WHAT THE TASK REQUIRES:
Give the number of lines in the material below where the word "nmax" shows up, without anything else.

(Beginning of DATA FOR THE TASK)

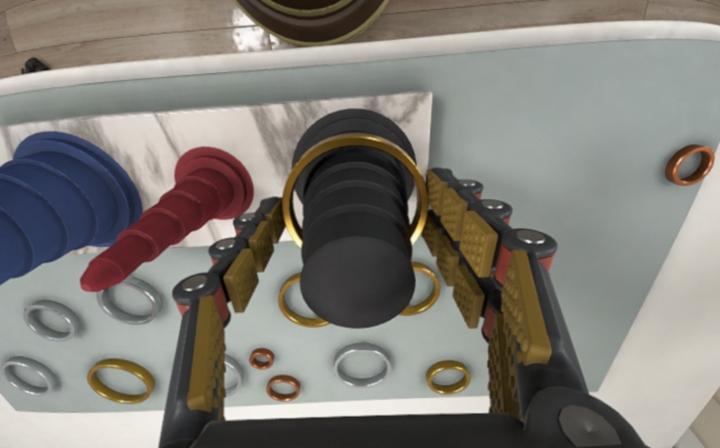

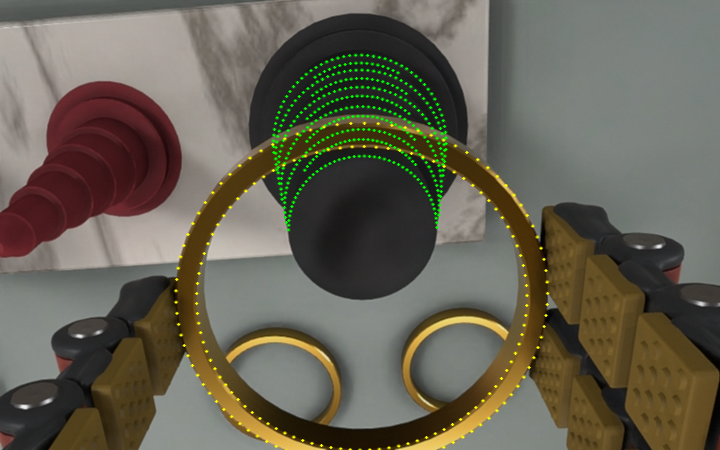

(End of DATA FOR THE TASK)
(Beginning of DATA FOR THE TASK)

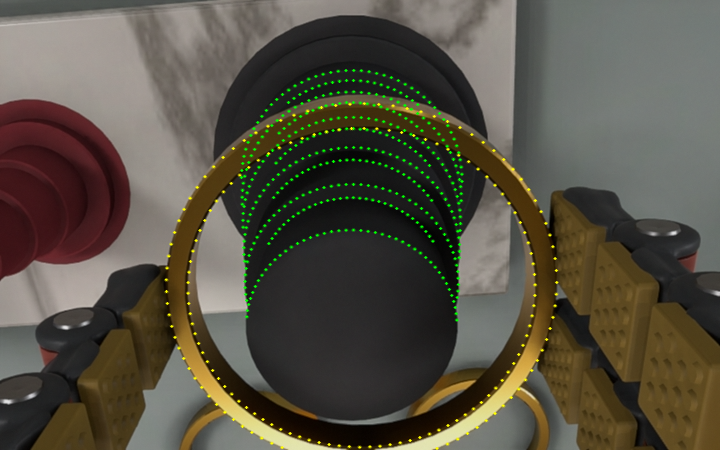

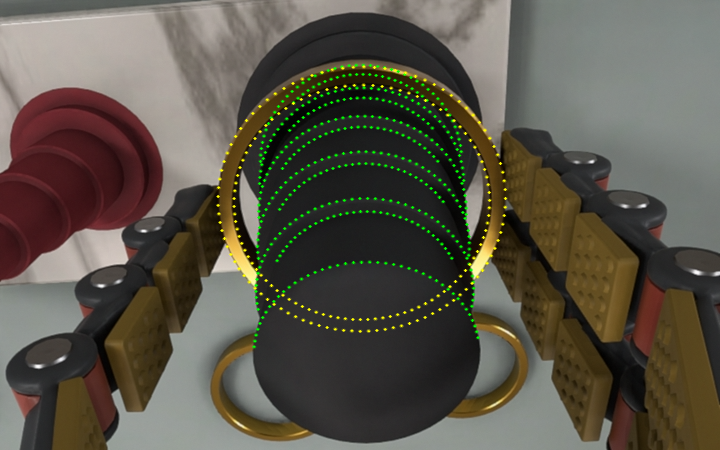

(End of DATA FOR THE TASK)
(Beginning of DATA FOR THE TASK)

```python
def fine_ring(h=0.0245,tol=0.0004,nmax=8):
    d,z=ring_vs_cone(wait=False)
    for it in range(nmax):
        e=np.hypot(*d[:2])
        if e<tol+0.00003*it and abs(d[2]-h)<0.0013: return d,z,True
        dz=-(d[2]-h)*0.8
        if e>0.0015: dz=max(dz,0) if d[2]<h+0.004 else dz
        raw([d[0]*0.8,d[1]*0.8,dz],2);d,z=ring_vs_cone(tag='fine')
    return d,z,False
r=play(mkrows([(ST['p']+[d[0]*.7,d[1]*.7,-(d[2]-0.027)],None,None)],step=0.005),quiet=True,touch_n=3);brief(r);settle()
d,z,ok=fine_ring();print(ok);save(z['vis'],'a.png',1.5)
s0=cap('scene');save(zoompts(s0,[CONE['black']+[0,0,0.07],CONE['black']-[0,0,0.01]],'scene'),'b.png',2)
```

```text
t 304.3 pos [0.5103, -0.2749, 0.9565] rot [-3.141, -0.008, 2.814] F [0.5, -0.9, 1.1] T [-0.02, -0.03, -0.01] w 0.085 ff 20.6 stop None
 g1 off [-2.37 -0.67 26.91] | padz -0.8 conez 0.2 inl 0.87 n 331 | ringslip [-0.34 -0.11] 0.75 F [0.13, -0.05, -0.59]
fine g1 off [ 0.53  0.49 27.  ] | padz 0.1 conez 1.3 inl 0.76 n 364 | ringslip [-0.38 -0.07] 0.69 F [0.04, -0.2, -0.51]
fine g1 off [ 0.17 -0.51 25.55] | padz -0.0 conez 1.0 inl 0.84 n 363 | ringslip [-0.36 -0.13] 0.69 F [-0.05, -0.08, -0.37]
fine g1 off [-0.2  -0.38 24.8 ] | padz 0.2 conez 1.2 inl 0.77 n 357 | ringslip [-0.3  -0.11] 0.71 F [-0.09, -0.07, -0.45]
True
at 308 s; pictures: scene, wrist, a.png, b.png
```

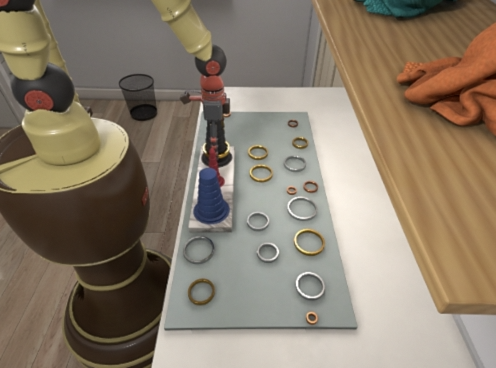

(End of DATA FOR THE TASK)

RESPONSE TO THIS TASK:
2